Вытаскивая с трудом ноги из вязкого солончака, полк без потерь кое-как дотащился со своими повозками до Ингельштадта на Дунае, где ему предстояло соединиться с частями австрийской армии, формировавшимися на Рейне, и со своими земляками с Военной границы{10}.
На заре полк с юга подошел к городу, расположенному на другой стороне Дуная, и остановился посреди болотистой местности, чтобы отдышаться, прежде чем переправляться через реку и показываться на люди. Но едва рассвело, с противоположного берега зазвучали хриплые голоса, посыпалась неслыханная в здешних местах брань, выражавшая всю полноту братских чувств. Это кричали, размахивали руками только что разбуженные, еще в исподниках, солдаты подполковника Арсения Вуича, который с двумя своими полками уже присоединился к главным силам. Новички тут же почувствовали себя как дома и развеселились.

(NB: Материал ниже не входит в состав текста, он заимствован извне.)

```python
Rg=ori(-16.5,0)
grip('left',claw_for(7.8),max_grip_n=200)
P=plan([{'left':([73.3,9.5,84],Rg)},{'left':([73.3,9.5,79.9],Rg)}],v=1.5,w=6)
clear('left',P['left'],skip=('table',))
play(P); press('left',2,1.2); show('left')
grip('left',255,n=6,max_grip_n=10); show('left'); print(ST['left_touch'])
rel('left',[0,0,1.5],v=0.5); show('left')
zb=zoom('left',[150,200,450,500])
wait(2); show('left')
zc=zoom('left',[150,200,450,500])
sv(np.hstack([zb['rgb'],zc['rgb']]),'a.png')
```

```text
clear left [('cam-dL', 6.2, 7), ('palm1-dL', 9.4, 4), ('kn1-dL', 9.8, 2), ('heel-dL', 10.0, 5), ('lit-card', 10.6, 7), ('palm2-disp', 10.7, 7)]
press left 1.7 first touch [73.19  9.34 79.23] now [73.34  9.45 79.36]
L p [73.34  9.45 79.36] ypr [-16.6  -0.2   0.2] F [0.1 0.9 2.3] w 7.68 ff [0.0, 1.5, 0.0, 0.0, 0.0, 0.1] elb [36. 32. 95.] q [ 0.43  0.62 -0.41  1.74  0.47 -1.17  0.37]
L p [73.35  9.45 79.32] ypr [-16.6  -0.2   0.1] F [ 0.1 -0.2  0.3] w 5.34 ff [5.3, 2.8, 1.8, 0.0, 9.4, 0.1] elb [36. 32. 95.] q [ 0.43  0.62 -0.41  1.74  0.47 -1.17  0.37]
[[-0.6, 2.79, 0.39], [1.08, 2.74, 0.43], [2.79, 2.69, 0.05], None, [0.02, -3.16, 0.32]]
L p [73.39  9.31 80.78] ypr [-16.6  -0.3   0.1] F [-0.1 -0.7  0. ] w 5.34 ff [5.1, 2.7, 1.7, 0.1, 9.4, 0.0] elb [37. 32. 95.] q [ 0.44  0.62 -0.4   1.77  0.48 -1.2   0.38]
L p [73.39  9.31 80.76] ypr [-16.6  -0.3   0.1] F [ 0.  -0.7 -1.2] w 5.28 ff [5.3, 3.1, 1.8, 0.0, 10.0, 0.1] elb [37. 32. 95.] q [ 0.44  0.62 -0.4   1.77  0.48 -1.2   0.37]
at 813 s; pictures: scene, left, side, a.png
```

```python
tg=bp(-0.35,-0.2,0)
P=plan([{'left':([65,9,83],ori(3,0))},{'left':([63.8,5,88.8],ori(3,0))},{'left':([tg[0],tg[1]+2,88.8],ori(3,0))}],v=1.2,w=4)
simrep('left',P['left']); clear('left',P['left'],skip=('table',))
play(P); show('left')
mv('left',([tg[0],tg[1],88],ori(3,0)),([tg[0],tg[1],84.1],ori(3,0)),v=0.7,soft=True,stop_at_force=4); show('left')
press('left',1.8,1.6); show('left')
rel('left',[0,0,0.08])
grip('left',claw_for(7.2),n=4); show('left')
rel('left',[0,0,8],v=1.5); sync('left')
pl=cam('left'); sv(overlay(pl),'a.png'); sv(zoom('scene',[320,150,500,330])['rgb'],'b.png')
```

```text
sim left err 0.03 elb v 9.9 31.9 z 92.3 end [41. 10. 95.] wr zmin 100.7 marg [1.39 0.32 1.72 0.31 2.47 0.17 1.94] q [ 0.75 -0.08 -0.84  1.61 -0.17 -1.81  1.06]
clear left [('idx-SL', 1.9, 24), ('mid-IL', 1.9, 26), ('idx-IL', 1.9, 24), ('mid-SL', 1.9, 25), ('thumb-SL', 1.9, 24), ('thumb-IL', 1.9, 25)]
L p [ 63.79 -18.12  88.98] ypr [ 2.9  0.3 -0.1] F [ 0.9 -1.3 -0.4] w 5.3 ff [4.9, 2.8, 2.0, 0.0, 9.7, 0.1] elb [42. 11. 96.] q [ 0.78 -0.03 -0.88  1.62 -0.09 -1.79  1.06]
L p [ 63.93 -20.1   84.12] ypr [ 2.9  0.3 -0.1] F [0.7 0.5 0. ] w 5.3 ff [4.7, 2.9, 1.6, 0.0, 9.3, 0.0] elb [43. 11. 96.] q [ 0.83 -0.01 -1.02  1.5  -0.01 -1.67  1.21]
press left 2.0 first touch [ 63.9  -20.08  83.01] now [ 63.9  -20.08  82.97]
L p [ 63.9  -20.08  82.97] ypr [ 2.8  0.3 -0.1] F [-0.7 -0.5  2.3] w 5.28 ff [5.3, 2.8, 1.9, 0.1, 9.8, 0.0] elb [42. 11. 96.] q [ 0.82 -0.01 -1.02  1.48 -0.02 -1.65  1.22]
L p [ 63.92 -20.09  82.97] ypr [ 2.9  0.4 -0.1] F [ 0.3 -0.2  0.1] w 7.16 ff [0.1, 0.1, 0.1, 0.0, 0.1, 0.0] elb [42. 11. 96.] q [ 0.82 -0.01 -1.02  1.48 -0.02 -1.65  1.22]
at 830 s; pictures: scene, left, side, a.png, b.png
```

Пограничники из Приморья, которых вел обер-капитан Иван Хорват, еще не подошли. Ходили слухи, будто они все еще где-то в Нижней Баварии и творят там такое, что чертям тошно.
Две недели солдаты Вука Исаковича стояли лагерем под Ингельштадтом, бок о бок с полками Вуича, которые во многом им уступали. Отдохнув, части двинулись каждая по заранее намеченному для нее маршруту — на Рейн.